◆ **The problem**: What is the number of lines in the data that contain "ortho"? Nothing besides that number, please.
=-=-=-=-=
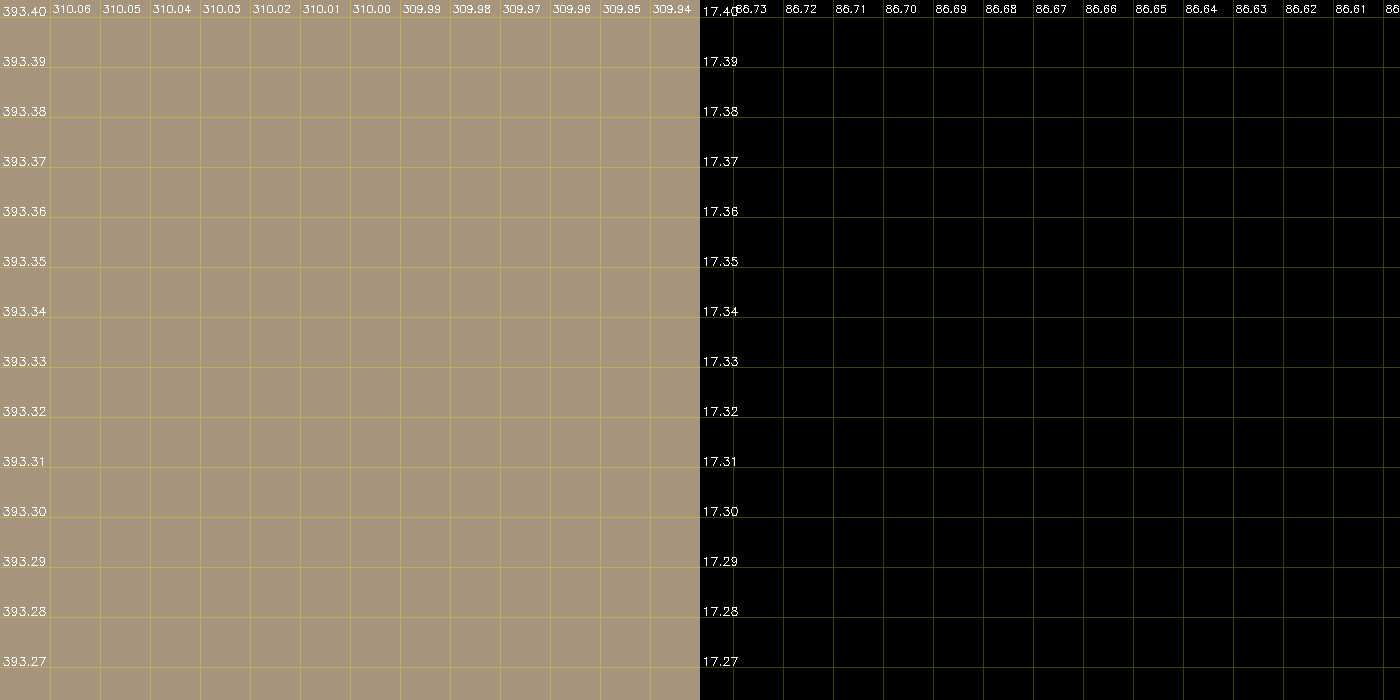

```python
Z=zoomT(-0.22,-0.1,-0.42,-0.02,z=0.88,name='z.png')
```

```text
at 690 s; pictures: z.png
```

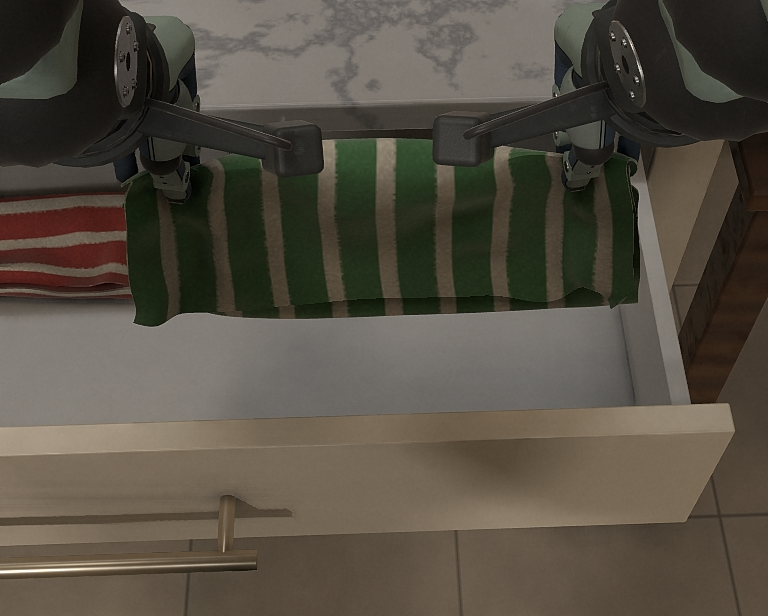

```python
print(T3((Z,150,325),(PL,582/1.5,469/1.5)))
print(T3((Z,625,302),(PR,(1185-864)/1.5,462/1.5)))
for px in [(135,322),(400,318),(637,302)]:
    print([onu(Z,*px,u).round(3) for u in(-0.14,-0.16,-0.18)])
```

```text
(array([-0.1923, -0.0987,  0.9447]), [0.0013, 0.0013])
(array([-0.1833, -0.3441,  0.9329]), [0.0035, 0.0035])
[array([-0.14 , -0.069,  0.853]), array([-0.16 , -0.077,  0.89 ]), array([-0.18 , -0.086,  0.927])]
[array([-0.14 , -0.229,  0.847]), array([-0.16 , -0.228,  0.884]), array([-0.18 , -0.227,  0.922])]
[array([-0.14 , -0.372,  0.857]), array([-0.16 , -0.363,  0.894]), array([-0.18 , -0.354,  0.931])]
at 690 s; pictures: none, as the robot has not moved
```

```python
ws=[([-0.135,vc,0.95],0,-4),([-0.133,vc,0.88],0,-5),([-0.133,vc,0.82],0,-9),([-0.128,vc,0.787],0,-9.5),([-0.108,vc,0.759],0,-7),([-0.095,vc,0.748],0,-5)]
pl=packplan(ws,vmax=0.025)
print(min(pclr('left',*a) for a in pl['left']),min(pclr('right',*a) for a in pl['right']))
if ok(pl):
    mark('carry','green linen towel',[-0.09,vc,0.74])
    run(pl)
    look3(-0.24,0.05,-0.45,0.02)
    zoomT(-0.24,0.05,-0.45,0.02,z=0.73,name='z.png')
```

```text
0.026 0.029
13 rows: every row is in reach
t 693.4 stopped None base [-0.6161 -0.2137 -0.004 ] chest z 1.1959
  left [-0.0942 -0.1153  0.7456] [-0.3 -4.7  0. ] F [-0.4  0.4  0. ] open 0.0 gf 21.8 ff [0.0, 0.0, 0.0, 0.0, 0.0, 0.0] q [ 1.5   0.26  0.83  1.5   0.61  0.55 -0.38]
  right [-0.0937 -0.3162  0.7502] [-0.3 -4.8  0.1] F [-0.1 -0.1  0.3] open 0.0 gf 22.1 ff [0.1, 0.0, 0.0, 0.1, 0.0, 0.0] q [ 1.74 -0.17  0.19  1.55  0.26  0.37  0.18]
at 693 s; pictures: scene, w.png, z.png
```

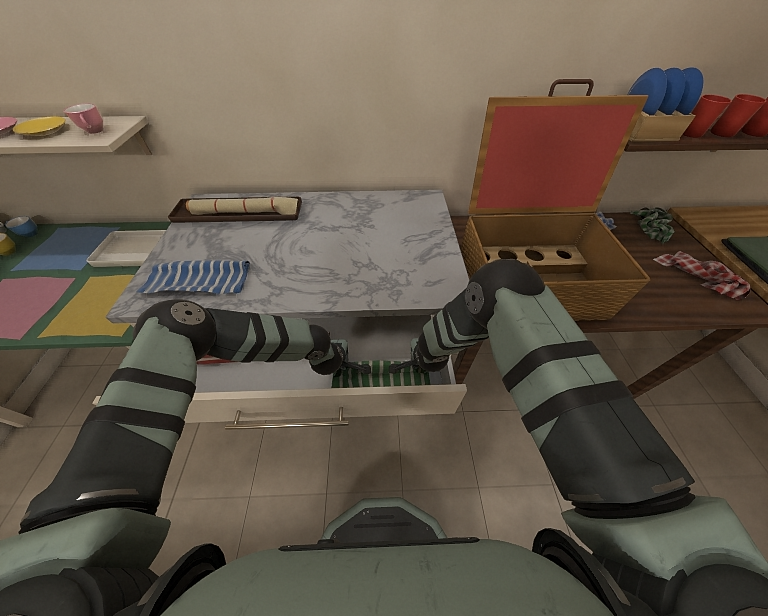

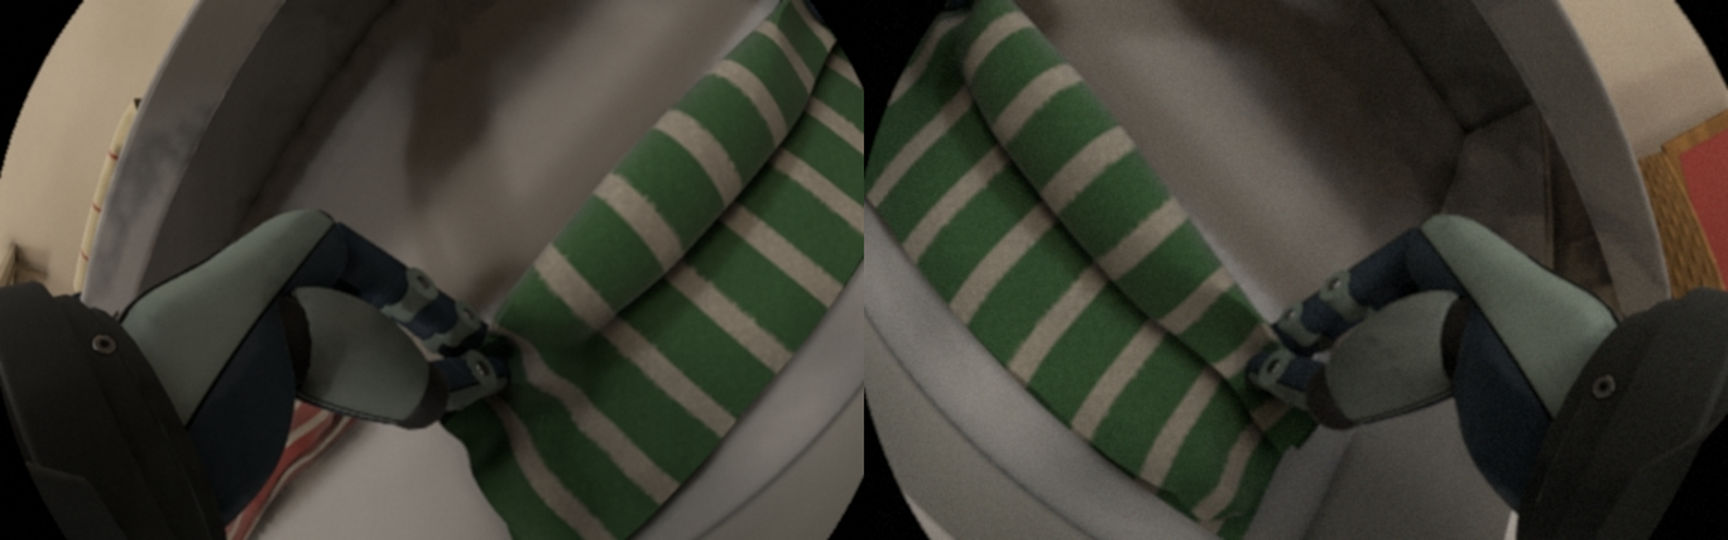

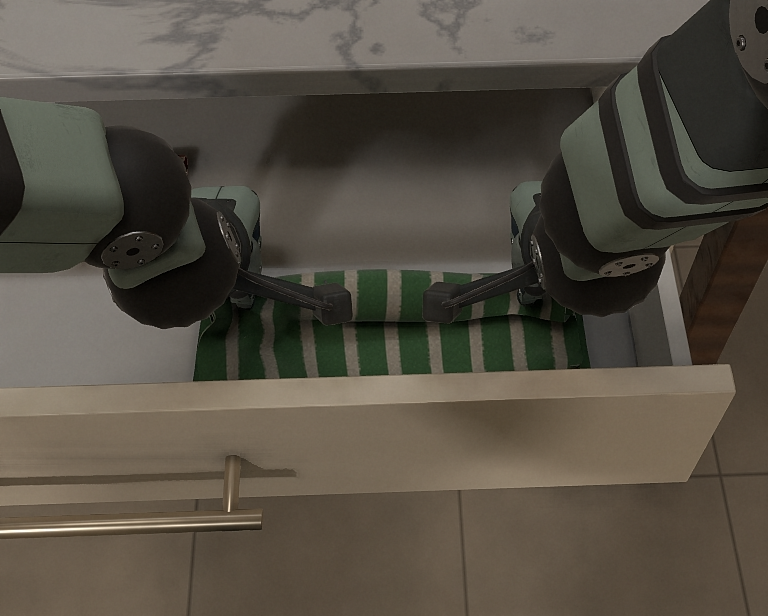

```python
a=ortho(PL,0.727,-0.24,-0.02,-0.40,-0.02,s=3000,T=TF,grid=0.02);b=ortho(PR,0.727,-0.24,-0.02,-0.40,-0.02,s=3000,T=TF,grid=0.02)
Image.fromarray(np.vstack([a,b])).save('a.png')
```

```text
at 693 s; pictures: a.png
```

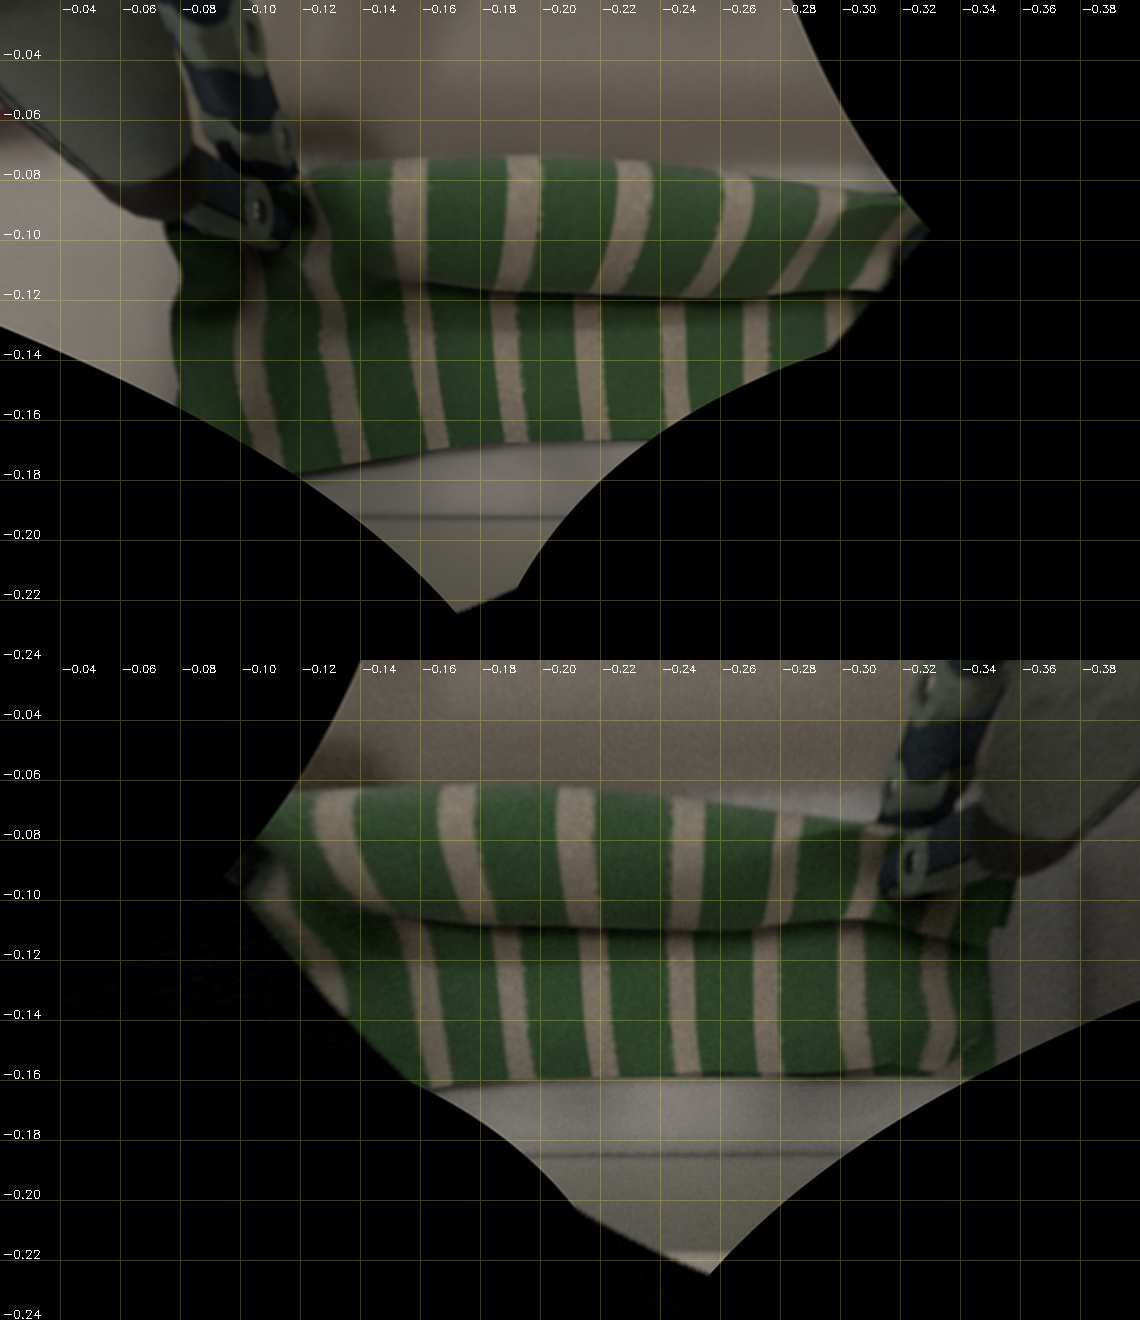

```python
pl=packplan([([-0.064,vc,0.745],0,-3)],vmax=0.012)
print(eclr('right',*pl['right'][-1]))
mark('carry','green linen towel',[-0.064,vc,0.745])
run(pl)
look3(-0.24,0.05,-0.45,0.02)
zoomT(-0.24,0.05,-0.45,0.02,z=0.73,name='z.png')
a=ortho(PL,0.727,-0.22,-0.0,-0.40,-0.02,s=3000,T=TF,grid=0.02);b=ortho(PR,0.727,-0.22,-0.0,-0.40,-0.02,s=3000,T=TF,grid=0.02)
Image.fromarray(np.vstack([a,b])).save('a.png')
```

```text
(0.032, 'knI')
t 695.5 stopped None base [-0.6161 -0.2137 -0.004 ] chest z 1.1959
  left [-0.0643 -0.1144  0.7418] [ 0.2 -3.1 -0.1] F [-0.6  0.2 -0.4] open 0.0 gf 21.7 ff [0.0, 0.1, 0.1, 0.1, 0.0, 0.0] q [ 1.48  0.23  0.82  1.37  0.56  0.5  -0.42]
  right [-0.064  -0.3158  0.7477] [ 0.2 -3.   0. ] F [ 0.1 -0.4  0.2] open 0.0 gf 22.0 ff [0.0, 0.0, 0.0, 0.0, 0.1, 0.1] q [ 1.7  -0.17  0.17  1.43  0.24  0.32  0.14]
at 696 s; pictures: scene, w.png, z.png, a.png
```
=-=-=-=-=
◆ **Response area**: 2